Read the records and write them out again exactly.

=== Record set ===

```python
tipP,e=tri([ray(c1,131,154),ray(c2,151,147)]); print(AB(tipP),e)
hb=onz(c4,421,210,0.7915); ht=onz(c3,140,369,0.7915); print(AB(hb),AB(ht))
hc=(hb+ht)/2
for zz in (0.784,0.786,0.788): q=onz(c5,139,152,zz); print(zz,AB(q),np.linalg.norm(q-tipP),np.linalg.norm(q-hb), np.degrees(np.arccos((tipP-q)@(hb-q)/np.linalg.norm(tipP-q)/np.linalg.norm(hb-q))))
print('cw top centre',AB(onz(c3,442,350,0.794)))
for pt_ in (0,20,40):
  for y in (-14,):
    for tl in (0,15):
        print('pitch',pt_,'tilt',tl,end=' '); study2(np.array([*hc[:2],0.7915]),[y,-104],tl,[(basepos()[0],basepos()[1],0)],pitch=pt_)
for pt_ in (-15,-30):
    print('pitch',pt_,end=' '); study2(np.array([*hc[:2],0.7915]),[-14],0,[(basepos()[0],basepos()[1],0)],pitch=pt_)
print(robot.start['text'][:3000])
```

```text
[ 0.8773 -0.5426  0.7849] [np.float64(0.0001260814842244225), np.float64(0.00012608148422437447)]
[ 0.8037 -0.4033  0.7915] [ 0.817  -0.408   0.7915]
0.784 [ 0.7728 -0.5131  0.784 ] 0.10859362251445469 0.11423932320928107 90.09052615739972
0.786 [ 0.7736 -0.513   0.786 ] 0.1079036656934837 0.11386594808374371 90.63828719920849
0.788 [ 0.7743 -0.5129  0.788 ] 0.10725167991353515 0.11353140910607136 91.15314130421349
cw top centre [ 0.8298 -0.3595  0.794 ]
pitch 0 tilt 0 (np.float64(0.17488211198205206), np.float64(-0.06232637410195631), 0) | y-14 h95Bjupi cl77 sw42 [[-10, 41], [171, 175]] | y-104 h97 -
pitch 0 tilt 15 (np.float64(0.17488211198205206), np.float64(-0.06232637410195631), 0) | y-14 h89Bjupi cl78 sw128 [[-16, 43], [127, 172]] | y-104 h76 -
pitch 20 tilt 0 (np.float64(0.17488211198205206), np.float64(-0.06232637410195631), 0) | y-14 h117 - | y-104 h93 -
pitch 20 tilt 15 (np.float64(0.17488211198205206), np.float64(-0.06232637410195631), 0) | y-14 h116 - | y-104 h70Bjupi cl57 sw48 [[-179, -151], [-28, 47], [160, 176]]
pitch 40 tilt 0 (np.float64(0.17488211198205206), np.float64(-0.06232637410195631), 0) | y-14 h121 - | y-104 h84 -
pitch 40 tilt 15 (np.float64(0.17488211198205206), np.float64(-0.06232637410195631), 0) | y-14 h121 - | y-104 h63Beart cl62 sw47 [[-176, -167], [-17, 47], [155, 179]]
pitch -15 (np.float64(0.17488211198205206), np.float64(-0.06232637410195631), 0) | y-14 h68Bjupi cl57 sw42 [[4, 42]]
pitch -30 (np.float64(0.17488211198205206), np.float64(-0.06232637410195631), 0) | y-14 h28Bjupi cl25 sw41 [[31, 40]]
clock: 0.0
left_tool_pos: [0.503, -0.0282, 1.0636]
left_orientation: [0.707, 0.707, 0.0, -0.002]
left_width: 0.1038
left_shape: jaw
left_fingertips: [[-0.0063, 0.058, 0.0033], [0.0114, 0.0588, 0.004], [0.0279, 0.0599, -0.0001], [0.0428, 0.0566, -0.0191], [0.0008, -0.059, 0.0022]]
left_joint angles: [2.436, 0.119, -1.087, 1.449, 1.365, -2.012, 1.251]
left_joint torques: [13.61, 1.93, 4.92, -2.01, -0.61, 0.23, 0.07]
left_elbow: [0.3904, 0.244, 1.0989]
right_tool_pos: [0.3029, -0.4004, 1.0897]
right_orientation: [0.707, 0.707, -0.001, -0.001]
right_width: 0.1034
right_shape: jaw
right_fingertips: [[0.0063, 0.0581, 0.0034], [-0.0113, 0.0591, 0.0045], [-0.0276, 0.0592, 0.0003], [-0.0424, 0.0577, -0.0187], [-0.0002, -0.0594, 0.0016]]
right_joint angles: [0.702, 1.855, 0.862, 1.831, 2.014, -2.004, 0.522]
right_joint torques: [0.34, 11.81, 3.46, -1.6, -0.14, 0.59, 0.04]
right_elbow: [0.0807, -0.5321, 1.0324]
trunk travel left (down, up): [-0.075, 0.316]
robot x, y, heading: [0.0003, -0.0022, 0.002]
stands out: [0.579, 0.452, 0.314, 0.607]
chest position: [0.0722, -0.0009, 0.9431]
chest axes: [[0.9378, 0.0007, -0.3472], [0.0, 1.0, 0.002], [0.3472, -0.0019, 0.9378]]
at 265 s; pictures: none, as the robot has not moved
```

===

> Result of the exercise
```python
tipP,e=tri([ray(c1,131,154),ray(c2,151,147)]); print(AB(tipP),e)
hb=onz(c4,421,210,0.7915); ht=onz(c3,140,369,0.7915); print(AB(hb),AB(ht))
hc=(hb+ht)/2
for zz in (0.784,0.786,0.788): q=onz(c5,139,152,zz); print(zz,AB(q),np.linalg.norm(q-tipP),np.linalg.norm(q-hb), np.degrees(np.arccos((tipP-q)@(hb-q)/np.linalg.norm(tipP-q)/np.linalg.norm(hb-q))))
print('cw top centre',AB(onz(c3,442,350,0.794)))
for pt_ in (0,20,40):
  for y in (-14,):
    for tl in (0,15):
        print('pitch',pt_,'tilt',tl,end=' '); study2(np.array([*hc[:2],0.7915]),[y,-104],tl,[(basepos()[0],basepos()[1],0)],pitch=pt_)
for pt_ in (-15,-30):
    print('pitch',pt_,end=' '); study2(np.array([*hc[:2],0.7915]),[-14],0,[(basepos()[0],basepos()[1],0)],pitch=pt_)
print(robot.start['text'][:3000])
```

```text
[ 0.8773 -0.5426  0.7849] [np.float64(0.0001260814842244225), np.float64(0.00012608148422437447)]
[ 0.8037 -0.4033  0.7915] [ 0.817  -0.408   0.7915]
0.784 [ 0.7728 -0.5131  0.784 ] 0.10859362251445469 0.11423932320928107 90.09052615739972
0.786 [ 0.7736 -0.513   0.786 ] 0.1079036656934837 0.11386594808374371 90.63828719920849
0.788 [ 0.7743 -0.5129  0.788 ] 0.10725167991353515 0.11353140910607136 91.15314130421349
cw top centre [ 0.8298 -0.3595  0.794 ]
pitch 0 tilt 0 (np.float64(0.17488211198205206), np.float64(-0.06232637410195631), 0) | y-14 h95Bjupi cl77 sw42 [[-10, 41], [171, 175]] | y-104 h97 -
pitch 0 tilt 15 (np.float64(0.17488211198205206), np.float64(-0.06232637410195631), 0) | y-14 h89Bjupi cl78 sw128 [[-16, 43], [127, 172]] | y-104 h76 -
pitch 20 tilt 0 (np.float64(0.17488211198205206), np.float64(-0.06232637410195631), 0) | y-14 h117 - | y-104 h93 -
pitch 20 tilt 15 (np.float64(0.17488211198205206), np.float64(-0.06232637410195631), 0) | y-14 h116 - | y-104 h70Bjupi cl57 sw48 [[-179, -151], [-28, 47], [160, 176]]
pitch 40 tilt 0 (np.float64(0.17488211198205206), np.float64(-0.06232637410195631), 0) | y-14 h121 - | y-104 h84 -
pitch 40 tilt 15 (np.float64(0.17488211198205206), np.float64(-0.06232637410195631), 0) | y-14 h121 - | y-104 h63Beart cl62 sw47 [[-176, -167], [-17, 47], [155, 179]]
pitch -15 (np.float64(0.17488211198205206), np.float64(-0.06232637410195631), 0) | y-14 h68Bjupi cl57 sw42 [[4, 42]]
pitch -30 (np.float64(0.17488211198205206), np.float64(-0.06232637410195631), 0) | y-14 h28Bjupi cl25 sw41 [[31, 40]]
clock: 0.0
left_tool_pos: [0.503, -0.0282, 1.0636]
left_orientation: [0.707, 0.707, 0.0, -0.002]
left_width: 0.1038
left_shape: jaw
left_fingertips: [[-0.0063, 0.058, 0.0033], [0.0114, 0.0588, 0.004], [0.0279, 0.0599, -0.0001], [0.0428, 0.0566, -0.0191], [0.0008, -0.059, 0.0022]]
left_joint angles: [2.436, 0.119, -1.087, 1.449, 1.365, -2.012, 1.251]
left_joint torques: [13.61, 1.93, 4.92, -2.01, -0.61, 0.23, 0.07]
left_elbow: [0.3904, 0.244, 1.0989]
right_tool_pos: [0.3029, -0.4004, 1.0897]
right_orientation: [0.707, 0.707, -0.001, -0.001]
right_width: 0.1034
right_shape: jaw
right_fingertips: [[0.0063, 0.0581, 0.0034], [-0.0113, 0.0591, 0.0045], [-0.0276, 0.0592, 0.0003], [-0.0424, 0.0577, -0.0187], [-0.0002, -0.0594, 0.0016]]
right_joint angles: [0.702, 1.855, 0.862, 1.831, 2.014, -2.004, 0.522]
right_joint torques: [0.34, 11.81, 3.46, -1.6, -0.14, 0.59, 0.04]
right_elbow: [0.0807, -0.5321, 1.0324]
trunk travel left (down, up): [-0.075, 0.316]
robot x, y, heading: [0.0003, -0.0022, 0.002]
stands out: [0.579, 0.452, 0.314, 0.607]
chest position: [0.0722, -0.0009, 0.9431]
chest axes: [[0.9378, 0.0007, -0.3472], [0.0, 1.0, 0.002], [0.3472, -0.0019, 0.9378]]
at 265 s; pictures: none, as the robot has not moved
```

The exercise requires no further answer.